Bir de tabii editör kadrosunun yanında Turkuvaz Medya'nın diğer dergi grubu çalışanlarına da değinmek isterim. Reklamcısından, pazarlamacısına, insan kaynakları ekibinden, matbaa hizmetlerine, dağıtım ekibine kadar bir çalışanlar ordusu emek veriyor, omuz veriyor Lacivert'in bayilere kadar
ulaşmasına. Hepsine sonsuz teşekkürler etmek isterim. Ayrıca tüm yöneticilerimize ve neredeyse her zaman derginin sorunlarına büyük bir titizlikle yaklaşan Genel Müdürümüz Yasemin Gebeş'e de buradan şükranlarımı sunmak isterim. Ve tabii bütün bu zor işlerde her zaman yanımızda duran, hem patronumuz hem ağabeyimiz, üzerimizdeki haklarını ödeyemeyeceğimiz Yönetim Kurulu Başkan Vekili Sayın Serhat Albayrak'a da teşekkürlerimi sunarım. Çok şükür 100. sayımıza böylece ulaşmış olduk.
Düşünce dünyamıza yeni atmosferler
Lacivert dergi, hem gündemdeki tartışma konularına yeni bir soluk getirdi, hem de konuşulmayan konuları kendisine dert edindi. Mesela 15 Temmuz'la ilgili yedi ayrı dosya çalışarak, yakın tarihimizin bu en meşum hadisesini neden hiç unutmamamız gerektiğini okurun hafızasına yerleştirmeyi başardı. Hâkim Batılı kültürün gençler üzerindeki etkisini kırmak için her zaman Anadolu fikrini savundu. Yunus Emre'yi, Mevlana'yı da anlattı, iklim meselesini de. Arabeski de anlamaya çalıştı, postmoderniz mi de. Afrika ile ilgili de dosya yaptı, Balkanlarla ilgili de. Hem düşünce dünyamıza yeni atmosferler getirdi, hem de unutturulmaya çalışılan tarihimizin en önemli yanlarını tekrar gündeme taşıdı.

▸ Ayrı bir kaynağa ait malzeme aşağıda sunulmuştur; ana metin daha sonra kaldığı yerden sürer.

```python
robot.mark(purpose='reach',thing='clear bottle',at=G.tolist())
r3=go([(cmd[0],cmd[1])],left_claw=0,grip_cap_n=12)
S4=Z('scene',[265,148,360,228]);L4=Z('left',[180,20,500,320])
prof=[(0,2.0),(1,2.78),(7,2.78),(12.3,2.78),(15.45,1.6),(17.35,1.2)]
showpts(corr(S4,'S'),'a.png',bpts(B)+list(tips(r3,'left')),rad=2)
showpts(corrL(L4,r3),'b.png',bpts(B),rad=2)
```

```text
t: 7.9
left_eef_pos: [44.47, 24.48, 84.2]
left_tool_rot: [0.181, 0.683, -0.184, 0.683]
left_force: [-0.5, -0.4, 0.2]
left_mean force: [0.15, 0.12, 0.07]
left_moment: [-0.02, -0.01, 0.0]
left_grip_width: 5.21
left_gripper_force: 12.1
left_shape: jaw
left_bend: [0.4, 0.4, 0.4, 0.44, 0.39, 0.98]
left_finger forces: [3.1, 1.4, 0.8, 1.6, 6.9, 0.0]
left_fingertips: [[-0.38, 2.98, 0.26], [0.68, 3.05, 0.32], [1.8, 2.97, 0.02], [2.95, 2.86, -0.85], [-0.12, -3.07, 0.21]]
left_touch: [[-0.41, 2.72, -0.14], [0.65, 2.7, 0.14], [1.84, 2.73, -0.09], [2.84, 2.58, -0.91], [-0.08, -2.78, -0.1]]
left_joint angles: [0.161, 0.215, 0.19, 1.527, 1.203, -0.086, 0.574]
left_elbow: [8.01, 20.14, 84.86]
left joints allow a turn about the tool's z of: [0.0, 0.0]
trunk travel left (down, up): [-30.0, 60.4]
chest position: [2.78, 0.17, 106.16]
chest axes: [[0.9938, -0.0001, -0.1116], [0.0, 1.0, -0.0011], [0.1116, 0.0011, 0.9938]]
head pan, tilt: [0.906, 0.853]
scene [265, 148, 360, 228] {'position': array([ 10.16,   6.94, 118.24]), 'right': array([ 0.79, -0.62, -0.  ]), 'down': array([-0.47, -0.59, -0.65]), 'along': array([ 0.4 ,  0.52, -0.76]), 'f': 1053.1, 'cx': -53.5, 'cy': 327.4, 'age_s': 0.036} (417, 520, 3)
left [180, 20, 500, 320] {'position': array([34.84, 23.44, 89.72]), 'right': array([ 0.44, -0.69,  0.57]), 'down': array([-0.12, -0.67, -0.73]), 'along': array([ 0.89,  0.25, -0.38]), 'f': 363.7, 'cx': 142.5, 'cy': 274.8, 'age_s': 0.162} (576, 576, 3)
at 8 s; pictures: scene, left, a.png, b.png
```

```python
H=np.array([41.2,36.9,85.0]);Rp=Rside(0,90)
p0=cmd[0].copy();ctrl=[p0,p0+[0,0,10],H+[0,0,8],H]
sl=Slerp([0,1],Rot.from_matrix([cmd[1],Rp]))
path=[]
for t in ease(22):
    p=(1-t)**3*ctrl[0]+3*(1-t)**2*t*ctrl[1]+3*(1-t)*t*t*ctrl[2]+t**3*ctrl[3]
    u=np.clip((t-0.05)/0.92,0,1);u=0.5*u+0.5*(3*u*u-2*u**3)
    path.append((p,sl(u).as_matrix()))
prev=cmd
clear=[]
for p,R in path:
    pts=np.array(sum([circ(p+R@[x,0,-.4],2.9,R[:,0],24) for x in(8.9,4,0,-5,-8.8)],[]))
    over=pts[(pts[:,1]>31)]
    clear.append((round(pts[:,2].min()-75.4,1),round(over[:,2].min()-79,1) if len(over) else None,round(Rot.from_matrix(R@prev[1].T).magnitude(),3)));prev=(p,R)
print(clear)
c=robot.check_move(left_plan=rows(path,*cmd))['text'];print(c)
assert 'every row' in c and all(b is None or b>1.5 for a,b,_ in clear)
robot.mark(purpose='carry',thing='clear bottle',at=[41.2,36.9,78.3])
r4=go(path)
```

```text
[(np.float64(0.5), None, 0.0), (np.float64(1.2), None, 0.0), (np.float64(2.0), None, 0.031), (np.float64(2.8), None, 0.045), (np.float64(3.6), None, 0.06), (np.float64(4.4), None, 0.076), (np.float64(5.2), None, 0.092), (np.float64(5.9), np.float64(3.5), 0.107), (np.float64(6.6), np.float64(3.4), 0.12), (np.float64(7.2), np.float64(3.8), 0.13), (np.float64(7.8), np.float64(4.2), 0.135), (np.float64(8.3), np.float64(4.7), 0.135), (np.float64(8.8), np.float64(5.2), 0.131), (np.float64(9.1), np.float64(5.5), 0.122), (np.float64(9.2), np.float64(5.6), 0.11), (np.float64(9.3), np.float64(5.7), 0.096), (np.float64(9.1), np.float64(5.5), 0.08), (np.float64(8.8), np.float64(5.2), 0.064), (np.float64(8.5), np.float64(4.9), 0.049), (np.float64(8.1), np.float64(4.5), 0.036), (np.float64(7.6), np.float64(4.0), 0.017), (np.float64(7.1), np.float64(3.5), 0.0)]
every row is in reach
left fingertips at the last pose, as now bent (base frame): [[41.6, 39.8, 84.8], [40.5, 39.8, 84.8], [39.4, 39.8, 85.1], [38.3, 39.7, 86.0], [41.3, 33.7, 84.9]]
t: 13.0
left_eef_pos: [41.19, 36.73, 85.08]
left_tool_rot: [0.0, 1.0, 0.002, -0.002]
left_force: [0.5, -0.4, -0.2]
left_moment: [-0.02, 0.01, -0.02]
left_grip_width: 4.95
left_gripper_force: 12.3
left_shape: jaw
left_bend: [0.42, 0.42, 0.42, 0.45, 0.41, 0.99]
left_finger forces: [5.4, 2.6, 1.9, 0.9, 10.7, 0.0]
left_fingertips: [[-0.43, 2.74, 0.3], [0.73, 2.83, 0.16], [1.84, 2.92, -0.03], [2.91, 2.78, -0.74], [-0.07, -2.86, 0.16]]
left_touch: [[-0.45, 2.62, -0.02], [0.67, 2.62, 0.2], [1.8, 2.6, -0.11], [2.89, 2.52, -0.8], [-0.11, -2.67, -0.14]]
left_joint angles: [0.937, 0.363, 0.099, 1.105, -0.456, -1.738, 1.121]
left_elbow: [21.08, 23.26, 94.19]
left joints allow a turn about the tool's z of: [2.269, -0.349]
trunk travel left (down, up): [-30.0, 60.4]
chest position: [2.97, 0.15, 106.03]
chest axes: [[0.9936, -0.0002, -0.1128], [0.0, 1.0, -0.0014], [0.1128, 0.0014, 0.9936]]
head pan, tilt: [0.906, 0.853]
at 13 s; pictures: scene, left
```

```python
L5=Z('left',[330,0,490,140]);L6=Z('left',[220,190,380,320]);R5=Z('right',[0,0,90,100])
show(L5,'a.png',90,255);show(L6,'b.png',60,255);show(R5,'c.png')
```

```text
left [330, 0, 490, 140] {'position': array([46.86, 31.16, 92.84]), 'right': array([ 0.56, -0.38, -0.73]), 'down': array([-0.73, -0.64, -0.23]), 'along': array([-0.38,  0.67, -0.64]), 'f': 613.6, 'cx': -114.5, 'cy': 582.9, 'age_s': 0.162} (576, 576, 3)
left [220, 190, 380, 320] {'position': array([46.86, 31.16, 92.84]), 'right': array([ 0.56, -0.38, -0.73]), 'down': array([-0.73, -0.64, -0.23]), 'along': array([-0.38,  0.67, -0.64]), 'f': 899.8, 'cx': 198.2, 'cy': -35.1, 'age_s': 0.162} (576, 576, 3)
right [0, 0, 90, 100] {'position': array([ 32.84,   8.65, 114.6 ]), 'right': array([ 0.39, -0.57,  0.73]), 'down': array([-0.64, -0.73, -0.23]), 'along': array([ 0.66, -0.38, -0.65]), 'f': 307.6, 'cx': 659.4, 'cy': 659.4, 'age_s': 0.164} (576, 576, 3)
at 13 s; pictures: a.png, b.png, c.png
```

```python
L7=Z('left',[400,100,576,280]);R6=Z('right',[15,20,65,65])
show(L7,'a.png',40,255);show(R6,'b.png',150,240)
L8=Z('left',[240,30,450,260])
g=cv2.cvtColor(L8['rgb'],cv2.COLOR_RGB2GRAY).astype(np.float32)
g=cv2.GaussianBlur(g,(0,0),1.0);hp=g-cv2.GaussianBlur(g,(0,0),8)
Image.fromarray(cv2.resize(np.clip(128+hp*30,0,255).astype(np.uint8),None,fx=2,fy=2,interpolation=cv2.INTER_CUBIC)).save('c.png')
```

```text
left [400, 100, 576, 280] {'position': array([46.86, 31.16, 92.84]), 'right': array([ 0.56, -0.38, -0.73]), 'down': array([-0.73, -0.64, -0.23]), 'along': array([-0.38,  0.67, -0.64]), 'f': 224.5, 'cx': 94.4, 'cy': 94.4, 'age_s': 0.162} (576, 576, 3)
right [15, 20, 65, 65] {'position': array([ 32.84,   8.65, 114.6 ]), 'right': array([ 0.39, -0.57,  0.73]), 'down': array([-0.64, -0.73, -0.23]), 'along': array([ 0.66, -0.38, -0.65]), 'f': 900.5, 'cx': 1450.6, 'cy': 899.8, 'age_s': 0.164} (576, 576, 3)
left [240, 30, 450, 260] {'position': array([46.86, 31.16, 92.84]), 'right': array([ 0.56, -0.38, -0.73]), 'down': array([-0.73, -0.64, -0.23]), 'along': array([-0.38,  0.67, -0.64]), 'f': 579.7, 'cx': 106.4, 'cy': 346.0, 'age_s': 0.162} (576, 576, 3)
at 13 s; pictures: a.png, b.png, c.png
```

Yerli düşüncede taraf, milli duygularda hassasiyet sahibi oldu. Geniş bir yazar kadrosuyla gençlerin anlayabileceği bir dile ulaşmaya çabaladı. Kendine ait bir görsel karakter oluşturdu. İllüstrasyonlar, kolajlar, hareketli sayfalarla günümüzün dilini yakalamaya çabaladı. Hâkim kültürel dilin yalnızca psikolojik bir üstünlük gözettiğini sürekli okuruna hatırlatıp, bu toprakların insanına özgüven kazandırmak için çabaladı. Verili ve tek sesli
kültürle kavga etti her zaman. 28 Şubat'ta sesi kısılanların sesi, 15 Temmuz'da hakları ve hayatları ellerinden alınmak isteyenlerin yakınıydı.
Batılı bütün siyasi retoriklerin karşısında durarak, yerli retoriğin inşa edilmesinin en büyük destekçilerinden biri oldu. Yeni Dünya Düzeni, Modern
Kültler, Kafkasya, İslamofobi, Aile, Algı Yönetimi, Cinsiyetsiz Toplum gibi sayılarıyla okurunun ilgisini topladı. Lacivert dergi bugün 100. sayısında şu soruları yeniden sormak istiyor: Dünya'daki konumunu hiç düşündün mü? Seni hangi kültür var etti? Bu topraklarda yaşama sebebini biliyor musun?
Nerenin yerlisi, hangi düşüncenin insanısın? Düşüncelerini sen mi belirliyorsun yoksa reklamcılar mı? Küresel dünyada durduğun yerden ürküyor musun, yoksa duruşundan ürküyorlar mı? Senin hikâyen ne? İnançlarını sorgulayanlara bir cevap verebilecek misin?